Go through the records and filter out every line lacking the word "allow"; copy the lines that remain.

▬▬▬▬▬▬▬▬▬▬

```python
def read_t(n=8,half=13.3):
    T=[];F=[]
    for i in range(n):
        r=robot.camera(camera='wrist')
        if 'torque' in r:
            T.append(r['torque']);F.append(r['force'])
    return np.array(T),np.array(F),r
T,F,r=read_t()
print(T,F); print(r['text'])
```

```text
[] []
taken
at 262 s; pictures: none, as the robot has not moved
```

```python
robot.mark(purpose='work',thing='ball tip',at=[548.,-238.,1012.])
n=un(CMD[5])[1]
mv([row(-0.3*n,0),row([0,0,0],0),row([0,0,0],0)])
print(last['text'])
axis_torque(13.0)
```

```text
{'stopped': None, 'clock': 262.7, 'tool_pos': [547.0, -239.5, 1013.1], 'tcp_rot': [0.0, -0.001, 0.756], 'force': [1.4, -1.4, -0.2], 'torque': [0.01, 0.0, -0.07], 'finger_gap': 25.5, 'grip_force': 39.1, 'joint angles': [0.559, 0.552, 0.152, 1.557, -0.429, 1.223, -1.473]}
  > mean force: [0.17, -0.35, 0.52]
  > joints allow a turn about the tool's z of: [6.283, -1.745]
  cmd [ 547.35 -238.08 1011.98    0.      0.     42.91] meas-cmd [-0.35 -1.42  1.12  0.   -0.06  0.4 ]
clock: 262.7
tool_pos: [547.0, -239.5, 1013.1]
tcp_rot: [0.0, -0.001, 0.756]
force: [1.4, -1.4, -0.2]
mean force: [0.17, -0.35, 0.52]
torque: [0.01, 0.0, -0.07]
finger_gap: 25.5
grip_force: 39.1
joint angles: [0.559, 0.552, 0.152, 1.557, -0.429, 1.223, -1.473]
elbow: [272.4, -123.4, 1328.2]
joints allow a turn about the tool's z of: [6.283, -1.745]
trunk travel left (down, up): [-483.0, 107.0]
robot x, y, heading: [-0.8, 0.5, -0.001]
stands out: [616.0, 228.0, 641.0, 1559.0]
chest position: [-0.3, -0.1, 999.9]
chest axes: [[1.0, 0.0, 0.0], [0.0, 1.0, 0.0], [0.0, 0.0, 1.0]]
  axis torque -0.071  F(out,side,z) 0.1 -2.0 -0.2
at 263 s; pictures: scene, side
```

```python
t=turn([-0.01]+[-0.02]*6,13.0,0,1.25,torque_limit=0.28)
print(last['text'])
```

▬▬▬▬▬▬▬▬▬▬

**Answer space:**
  > joints allow a turn about the tool's z of: [6.283, -1.745]
joints allow a turn about the tool's z of: [6.283, -1.745]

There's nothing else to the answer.